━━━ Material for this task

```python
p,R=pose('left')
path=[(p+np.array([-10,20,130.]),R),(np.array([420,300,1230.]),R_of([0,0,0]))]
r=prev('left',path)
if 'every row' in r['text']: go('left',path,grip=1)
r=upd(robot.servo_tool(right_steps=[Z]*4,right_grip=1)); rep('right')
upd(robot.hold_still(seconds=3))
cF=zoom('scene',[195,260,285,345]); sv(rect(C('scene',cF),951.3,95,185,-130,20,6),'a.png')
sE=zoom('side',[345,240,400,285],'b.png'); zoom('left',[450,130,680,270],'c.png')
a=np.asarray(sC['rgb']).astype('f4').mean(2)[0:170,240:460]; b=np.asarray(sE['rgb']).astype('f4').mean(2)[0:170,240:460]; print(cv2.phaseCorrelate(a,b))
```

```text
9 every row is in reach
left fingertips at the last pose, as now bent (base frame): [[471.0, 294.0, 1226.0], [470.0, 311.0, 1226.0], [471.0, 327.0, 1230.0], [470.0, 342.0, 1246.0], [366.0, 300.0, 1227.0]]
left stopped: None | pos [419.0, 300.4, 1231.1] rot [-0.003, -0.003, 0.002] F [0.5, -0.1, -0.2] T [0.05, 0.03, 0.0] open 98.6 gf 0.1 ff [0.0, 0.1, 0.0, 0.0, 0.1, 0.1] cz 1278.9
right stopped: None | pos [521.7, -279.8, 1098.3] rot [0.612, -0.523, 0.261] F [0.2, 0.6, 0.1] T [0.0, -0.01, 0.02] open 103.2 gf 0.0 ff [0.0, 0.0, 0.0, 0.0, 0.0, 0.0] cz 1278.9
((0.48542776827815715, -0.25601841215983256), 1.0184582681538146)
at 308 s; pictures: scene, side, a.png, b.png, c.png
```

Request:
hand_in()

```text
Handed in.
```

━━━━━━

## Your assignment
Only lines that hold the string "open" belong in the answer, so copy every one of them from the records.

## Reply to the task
left stopped: None | pos [419.0, 300.4, 1231.1] rot [-0.003, -0.003, 0.002] F [0.5, -0.1, -0.2] T [0.05, 0.03, 0.0] open 98.6 gf 0.1 ff [0.0, 0.1, 0.0, 0.0, 0.1, 0.1] cz 1278.9
right stopped: None | pos [521.7, -279.8, 1098.3] rot [0.612, -0.523, 0.261] F [0.2, 0.6, 0.1] T [0.0, -0.01, 0.02] open 103.2 gf 0.0 ff [0.0, 0.0, 0.0, 0.0, 0.0, 0.0] cz 1278.9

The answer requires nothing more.